Suppose that $x_0 < +\infty$ (so $f$ converges absolutely on some half-plane). Is it true that $\lim_{x \to \infty} f(x) = a_1$? If not, does it become true if we know that the sequence $a_n$ does not grow 'too fast' in some sense (for instance exponentially bounded or polynomially bounded)?
Notice that this is a case of switching the order of the limits, because when $x$ goes to infinity, every term in the definition of $f$ goes to zero except the $n = 1$ term.

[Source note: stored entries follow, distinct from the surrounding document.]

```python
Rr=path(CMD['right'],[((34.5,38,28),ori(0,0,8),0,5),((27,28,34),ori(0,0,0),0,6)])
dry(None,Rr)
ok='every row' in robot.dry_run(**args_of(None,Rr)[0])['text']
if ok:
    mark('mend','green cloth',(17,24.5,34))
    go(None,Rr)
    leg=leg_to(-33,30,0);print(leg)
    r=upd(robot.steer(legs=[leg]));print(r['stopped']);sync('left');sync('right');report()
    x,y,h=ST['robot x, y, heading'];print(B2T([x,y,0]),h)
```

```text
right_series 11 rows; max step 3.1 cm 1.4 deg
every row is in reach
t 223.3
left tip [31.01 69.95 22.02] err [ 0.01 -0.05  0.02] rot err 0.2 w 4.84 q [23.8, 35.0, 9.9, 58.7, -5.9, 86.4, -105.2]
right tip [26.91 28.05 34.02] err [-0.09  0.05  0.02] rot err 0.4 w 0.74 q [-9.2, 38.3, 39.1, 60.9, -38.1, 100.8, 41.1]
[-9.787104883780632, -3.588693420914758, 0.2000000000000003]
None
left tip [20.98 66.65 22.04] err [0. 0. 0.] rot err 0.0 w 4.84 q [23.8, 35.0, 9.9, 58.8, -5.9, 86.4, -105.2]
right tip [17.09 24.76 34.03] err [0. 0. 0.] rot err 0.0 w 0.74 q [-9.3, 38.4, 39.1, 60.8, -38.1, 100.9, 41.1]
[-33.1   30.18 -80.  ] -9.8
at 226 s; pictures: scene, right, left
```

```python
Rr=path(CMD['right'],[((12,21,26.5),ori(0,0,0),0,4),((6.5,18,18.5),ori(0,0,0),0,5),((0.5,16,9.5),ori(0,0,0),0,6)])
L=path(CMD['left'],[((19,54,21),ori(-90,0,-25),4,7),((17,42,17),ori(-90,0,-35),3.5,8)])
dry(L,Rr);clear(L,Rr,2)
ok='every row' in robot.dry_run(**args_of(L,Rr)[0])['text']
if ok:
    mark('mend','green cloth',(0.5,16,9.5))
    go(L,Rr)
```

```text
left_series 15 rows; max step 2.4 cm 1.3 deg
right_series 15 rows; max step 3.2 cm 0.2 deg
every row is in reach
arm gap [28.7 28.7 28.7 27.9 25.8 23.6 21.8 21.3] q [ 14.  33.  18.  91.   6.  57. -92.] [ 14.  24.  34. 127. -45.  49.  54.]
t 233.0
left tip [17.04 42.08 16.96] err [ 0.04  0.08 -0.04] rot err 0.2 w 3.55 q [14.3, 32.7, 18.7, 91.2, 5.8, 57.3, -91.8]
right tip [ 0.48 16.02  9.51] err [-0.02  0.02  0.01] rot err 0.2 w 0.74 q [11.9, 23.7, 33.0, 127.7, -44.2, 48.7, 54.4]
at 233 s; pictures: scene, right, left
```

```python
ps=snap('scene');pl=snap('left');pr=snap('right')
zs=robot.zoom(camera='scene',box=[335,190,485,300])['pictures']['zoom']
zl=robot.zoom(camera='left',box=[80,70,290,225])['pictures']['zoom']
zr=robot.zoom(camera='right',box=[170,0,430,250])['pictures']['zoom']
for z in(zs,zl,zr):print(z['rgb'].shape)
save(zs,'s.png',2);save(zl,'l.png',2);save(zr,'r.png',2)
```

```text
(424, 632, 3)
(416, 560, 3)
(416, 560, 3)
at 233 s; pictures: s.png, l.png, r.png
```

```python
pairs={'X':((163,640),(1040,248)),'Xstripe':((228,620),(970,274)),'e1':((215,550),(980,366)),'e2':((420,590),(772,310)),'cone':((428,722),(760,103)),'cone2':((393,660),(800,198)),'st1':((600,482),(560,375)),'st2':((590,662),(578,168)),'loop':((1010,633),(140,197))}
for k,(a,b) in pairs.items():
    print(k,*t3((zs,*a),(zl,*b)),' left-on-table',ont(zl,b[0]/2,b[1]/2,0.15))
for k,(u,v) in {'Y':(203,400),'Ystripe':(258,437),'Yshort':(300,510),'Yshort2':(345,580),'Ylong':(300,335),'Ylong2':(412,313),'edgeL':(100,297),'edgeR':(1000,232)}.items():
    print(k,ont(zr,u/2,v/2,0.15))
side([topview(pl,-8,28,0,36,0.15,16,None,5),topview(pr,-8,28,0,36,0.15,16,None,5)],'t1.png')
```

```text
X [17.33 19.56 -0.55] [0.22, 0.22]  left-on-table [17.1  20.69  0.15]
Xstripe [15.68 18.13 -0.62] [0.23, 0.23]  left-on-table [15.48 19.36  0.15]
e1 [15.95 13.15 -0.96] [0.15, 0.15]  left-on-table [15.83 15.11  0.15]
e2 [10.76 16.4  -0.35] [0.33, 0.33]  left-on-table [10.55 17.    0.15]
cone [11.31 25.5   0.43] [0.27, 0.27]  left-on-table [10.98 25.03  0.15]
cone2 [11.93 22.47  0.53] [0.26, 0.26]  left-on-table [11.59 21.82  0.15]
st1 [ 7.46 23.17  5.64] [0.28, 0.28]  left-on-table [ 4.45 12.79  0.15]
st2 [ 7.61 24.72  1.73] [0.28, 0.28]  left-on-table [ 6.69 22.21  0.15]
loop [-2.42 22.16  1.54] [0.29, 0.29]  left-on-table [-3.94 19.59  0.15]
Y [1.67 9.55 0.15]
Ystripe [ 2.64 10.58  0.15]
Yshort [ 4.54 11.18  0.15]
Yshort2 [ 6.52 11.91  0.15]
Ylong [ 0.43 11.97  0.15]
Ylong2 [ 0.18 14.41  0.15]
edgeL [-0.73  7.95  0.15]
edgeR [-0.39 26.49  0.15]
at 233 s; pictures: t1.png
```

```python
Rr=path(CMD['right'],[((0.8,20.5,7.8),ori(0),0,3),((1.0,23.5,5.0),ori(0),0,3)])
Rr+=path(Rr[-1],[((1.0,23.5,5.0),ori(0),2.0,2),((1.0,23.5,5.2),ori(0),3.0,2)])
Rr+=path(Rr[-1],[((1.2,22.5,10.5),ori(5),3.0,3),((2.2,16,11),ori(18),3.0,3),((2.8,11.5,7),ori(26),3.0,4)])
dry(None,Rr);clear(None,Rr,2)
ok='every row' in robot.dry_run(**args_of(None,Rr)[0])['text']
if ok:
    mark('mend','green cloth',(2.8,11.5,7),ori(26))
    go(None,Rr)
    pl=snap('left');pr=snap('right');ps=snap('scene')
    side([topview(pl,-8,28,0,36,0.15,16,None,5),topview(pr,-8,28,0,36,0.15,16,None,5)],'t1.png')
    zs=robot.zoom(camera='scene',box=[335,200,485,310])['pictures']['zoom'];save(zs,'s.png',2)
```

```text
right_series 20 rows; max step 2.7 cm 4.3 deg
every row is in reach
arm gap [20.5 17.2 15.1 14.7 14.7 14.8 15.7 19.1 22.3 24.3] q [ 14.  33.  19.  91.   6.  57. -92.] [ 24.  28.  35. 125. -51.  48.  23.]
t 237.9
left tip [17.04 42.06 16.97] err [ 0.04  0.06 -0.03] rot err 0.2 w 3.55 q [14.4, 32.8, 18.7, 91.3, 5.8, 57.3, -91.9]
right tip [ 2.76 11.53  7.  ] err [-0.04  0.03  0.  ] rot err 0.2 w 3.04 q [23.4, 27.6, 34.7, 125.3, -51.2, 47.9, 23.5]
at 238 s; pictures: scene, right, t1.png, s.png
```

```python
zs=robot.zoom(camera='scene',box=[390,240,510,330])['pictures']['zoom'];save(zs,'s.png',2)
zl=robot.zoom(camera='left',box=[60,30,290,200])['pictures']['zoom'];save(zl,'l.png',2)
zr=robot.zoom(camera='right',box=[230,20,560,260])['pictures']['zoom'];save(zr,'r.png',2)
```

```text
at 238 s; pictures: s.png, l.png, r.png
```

But I'm not sure if switching the limits is allowed in this case.
Motivation: Series like this show up in the theory of finitely generated profinite groups. Specifically, if we calculate the probability that $k$ randomly chosen elements of a fixed finitely generated profinite group $G$ generate this group topologically, we find the answer is given by a Dirichlet series $P_G$ in $k$ with constant term 1. For instance, if $G = \hat {\mathbb{Z}}$ is the group of profinite integers, one finds that $P_G(k)$ is equal to $1/\zeta(k)$, with $\zeta$ the usual Riemann zeta function. If $G$ has a lot of subgroups of finite index, it may happen that $P_G$ fails to converge (i,e, $x_0 = +\infty$ in the notation above). However, if $G$ behaves well enough to guarantee that $P_G$ exists on some half-plane, it would be nice to be able to conclude that $P_G(k)$ goes to $1$ for $k \to \infty$.